Argentina, Bolívia e Chile constituem o denominado triângulo do lítio, juntas possuem mais de 85% das reservas descobertas no mundo. Em relação a água doce, a Argentina é um dos quatro países, junto com Brasil, Paraguai e Uruguai, sobre o qual se estende o aquífero Guarani, a terceira maior reserva de água doce conhecido no mundo.
Questão ambiental: graves imposições e restrições
Para o ex-ministro do meio ambiente do Paraguai, Oscar Rivas, o Acordo é a face revelada do neocolonialismo e das violências a ele acopladas. “O acordo claramente vai elevar as ameaças que sofrem organizações e movimentos sociais, defensores e defensoras dos direitos humanos e da natureza na região. Assim como o enfraquecimento da fantástica agenda potencial de uma integração regional. Basicamente, nossa agricultura está em risco, aquela que nos oferece soberania e que oferece soberania para o desenvolvimento dos povos, nossos bens comuns e nossa alimentação estão em risco iminente. Temos mostra disso, recentemente no Brasil tivemos o assassinato de Mãe Bernadete, líder quilombola na Bahia, esse tipo de situação acontece permanentemente”, alerta o especialista em desenvolvimento do território e sustentabilidade.
Rivas também denuncia a forma das negociações para o Acordo. “O Acordo está sendo negociado de maneira secreta, sem consultar as nossas sociedades, parlamentos, nem organizações populares e diferentes setores que serão afetados, tão pouco houve consulta ao setor acadêmico. Os únicos documentos que se tornaram públicos não são definitivos e não dão conta de revelar o processo das negociações. Além do que surgiram a partir de vazamentos que foram compartilhados entre organizações parceiras.

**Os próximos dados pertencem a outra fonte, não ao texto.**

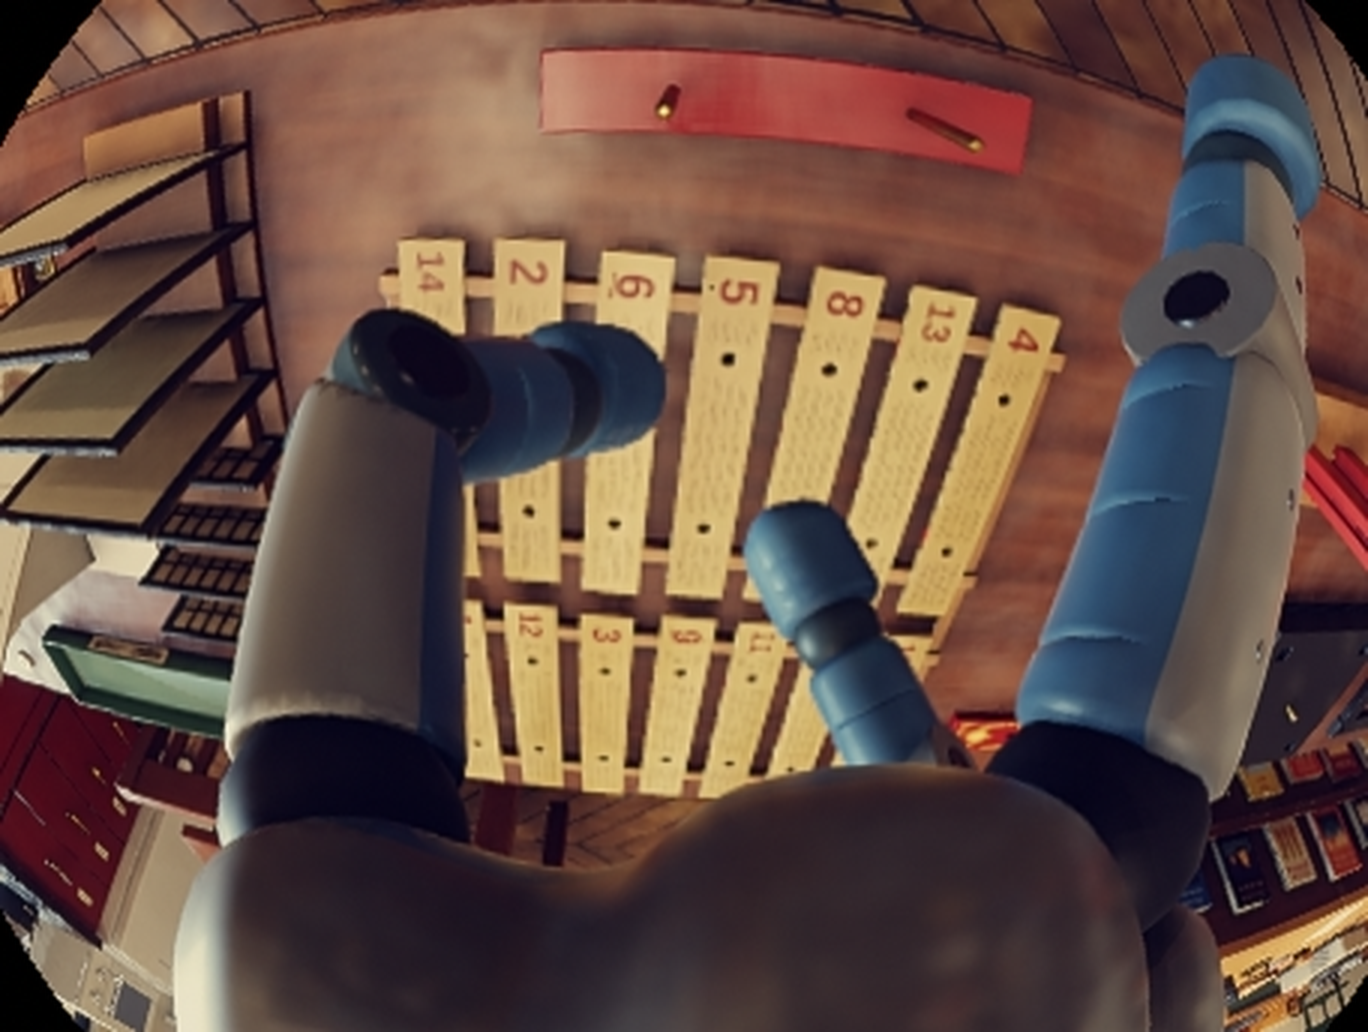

Esse Acordo busca beneficiar claramente às grandes empresas do Norte global e aos grupos de poder de agroexportadores do Mercosul”, destaca.
Oscar Rivas também denuncia o potencial de agravamento do envenenamento da terra, das águas, das pessoas. “Buscam fortalecer a mega agro-exportação de commodities, especialmente a soja. O Acordo vai aprofundar os problemas que o agronegócio já está produzindo e estão evidentes em nossa região: a expulsão de famílias agricultoras e indígenas de seus territórios tradicionais, o envenenamento por agrotóxicos das águas, da terra, a destruição das economias, a perda da soberania alimentar e uma crescente vulnerabilidade em nossos territórios”.

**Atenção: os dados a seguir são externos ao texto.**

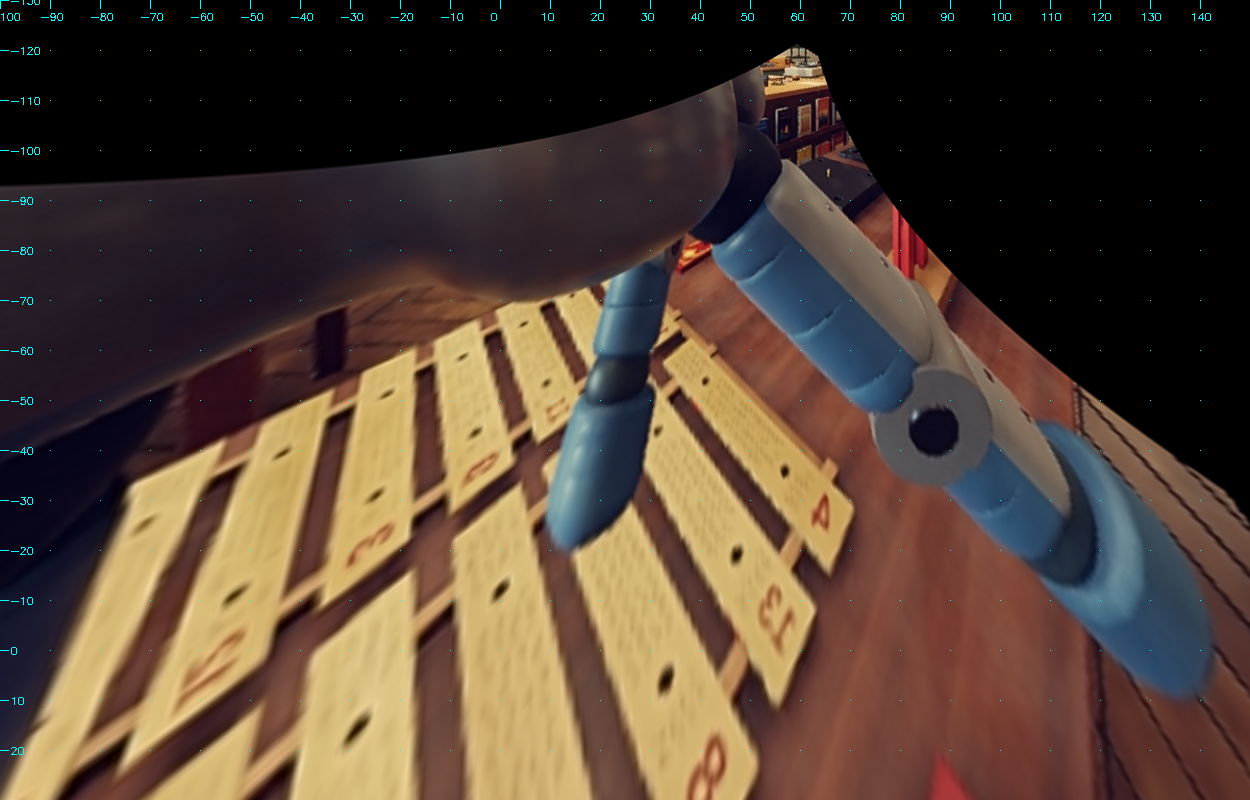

“Algo fundamental e que quase não falamos é o fato de que nossas sementes serão privatizadas, estarão proibidos a troca e a livre circulação e isso ocorrerá porque em matéria de propriedade intelectual estão negociando todos os aspectos dessa regulação”, alerta Rivas. A preocupação com a questão ambiental é uma simples declaração de princípios, o famoso Pacto Verde.
Caráter neoliberal
Há pontos no Acordo que trazem determinações injustas também relacionadas a restrições de medicamentos genéricos, o que claramente cerceará o direito à saúde já bastante deficiente nos países envolvidos, assim como seguirá enfraquecendo o avanço da ciência e da tecnologia na região.
“Queremos ressaltar que a política comercial da União Europeia é pesada, é de caráter neoliberal e, portanto, não pode oferecer soluções para as graves crises socioecológicas que enfrentamos. Ao contrário, consideramos que a agenda de livre comércio contribui para aumentar essas crises ao permitir uma maior concentração e controle dos sistemas de produção e consumo insustentáveis, que estão nas mãos das grandes empresas transnacionais. O neoliberalismo não tem como objetivo proteger a vida e os direitos, ao contrário, tem demonstrado atentar contra eles”, conclui Rivas ao ler um trecho da declaração divulgada pela Federação Amigos de la Tierra na América Latina e Caribe em maio de 2023.